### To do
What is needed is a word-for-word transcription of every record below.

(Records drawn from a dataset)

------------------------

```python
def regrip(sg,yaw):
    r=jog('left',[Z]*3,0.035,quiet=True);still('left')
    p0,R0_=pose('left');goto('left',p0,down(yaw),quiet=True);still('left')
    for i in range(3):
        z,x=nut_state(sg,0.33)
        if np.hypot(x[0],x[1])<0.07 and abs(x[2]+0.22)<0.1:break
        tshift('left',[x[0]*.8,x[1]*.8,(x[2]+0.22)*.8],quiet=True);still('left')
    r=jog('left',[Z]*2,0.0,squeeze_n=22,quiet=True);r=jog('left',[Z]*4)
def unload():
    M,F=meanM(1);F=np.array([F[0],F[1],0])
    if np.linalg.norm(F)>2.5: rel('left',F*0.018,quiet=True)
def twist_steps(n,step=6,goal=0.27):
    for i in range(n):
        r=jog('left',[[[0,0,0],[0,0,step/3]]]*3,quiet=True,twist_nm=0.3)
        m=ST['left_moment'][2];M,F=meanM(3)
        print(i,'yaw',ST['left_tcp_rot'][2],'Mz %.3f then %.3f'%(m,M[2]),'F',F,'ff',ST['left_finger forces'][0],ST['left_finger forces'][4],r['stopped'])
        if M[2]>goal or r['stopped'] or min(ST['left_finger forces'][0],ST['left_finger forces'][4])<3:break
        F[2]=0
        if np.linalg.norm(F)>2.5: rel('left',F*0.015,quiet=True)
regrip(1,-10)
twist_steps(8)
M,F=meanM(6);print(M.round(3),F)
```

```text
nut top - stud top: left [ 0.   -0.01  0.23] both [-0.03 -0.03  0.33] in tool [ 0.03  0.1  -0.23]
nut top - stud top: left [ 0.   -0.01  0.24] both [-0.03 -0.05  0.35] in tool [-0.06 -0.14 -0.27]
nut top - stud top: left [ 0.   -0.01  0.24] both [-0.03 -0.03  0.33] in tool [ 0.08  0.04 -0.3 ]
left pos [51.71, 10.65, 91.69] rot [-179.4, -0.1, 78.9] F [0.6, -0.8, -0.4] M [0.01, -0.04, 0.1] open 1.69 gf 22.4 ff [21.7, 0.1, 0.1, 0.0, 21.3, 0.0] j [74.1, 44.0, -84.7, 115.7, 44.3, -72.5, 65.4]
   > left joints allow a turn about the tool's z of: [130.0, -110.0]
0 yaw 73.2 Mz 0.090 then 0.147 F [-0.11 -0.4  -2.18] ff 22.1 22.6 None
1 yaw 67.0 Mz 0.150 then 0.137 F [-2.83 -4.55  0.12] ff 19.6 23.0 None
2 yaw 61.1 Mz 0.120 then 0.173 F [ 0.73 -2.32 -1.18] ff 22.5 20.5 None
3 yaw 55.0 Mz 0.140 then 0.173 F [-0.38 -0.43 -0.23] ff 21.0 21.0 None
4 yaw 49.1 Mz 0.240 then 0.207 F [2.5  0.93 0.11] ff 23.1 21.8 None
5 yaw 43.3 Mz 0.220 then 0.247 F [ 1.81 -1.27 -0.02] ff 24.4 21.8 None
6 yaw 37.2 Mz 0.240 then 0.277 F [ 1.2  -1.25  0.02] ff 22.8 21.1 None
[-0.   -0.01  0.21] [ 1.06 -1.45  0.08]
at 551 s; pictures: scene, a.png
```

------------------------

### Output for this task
```python
def regrip(sg,yaw):
    r=jog('left',[Z]*3,0.035,quiet=True);still('left')
    p0,R0_=pose('left');goto('left',p0,down(yaw),quiet=True);still('left')
    for i in range(3):
        z,x=nut_state(sg,0.33)
        if np.hypot(x[0],x[1])<0.07 and abs(x[2]+0.22)<0.1:break
        tshift('left',[x[0]*.8,x[1]*.8,(x[2]+0.22)*.8],quiet=True);still('left')
    r=jog('left',[Z]*2,0.0,squeeze_n=22,quiet=True);r=jog('left',[Z]*4)
def unload():
    M,F=meanM(1);F=np.array([F[0],F[1],0])
    if np.linalg.norm(F)>2.5: rel('left',F*0.018,quiet=True)
def twist_steps(n,step=6,goal=0.27):
    for i in range(n):
        r=jog('left',[[[0,0,0],[0,0,step/3]]]*3,quiet=True,twist_nm=0.3)
        m=ST['left_moment'][2];M,F=meanM(3)
        print(i,'yaw',ST['left_tcp_rot'][2],'Mz %.3f then %.3f'%(m,M[2]),'F',F,'ff',ST['left_finger forces'][0],ST['left_finger forces'][4],r['stopped'])
        if M[2]>goal or r['stopped'] or min(ST['left_finger forces'][0],ST['left_finger forces'][4])<3:break
        F[2]=0
        if np.linalg.norm(F)>2.5: rel('left',F*0.015,quiet=True)
regrip(1,-10)
twist_steps(8)
M,F=meanM(6);print(M.round(3),F)
```

```text
nut top - stud top: left [ 0.   -0.01  0.23] both [-0.03 -0.03  0.33] in tool [ 0.03  0.1  -0.23]
nut top - stud top: left [ 0.   -0.01  0.24] both [-0.03 -0.05  0.35] in tool [-0.06 -0.14 -0.27]
nut top - stud top: left [ 0.   -0.01  0.24] both [-0.03 -0.03  0.33] in tool [ 0.08  0.04 -0.3 ]
left pos [51.71, 10.65, 91.69] rot [-179.4, -0.1, 78.9] F [0.6, -0.8, -0.4] M [0.01, -0.04, 0.1] open 1.69 gf 22.4 ff [21.7, 0.1, 0.1, 0.0, 21.3, 0.0] j [74.1, 44.0, -84.7, 115.7, 44.3, -72.5, 65.4]
   > left joints allow a turn about the tool's z of: [130.0, -110.0]
0 yaw 73.2 Mz 0.090 then 0.147 F [-0.11 -0.4  -2.18] ff 22.1 22.6 None
1 yaw 67.0 Mz 0.150 then 0.137 F [-2.83 -4.55  0.12] ff 19.6 23.0 None
2 yaw 61.1 Mz 0.120 then 0.173 F [ 0.73 -2.32 -1.18] ff 22.5 20.5 None
3 yaw 55.0 Mz 0.140 then 0.173 F [-0.38 -0.43 -0.23] ff 21.0 21.0 None
4 yaw 49.1 Mz 0.240 then 0.207 F [2.5  0.93 0.11] ff 23.1 21.8 None
5 yaw 43.3 Mz 0.220 then 0.247 F [ 1.81 -1.27 -0.02] ff 24.4 21.8 None
6 yaw 37.2 Mz 0.240 then 0.277 F [ 1.2  -1.25  0.02] ff 22.8 21.1 None
[-0.   -0.01  0.21] [ 1.06 -1.45  0.08]
at 551 s; pictures: scene, a.png
```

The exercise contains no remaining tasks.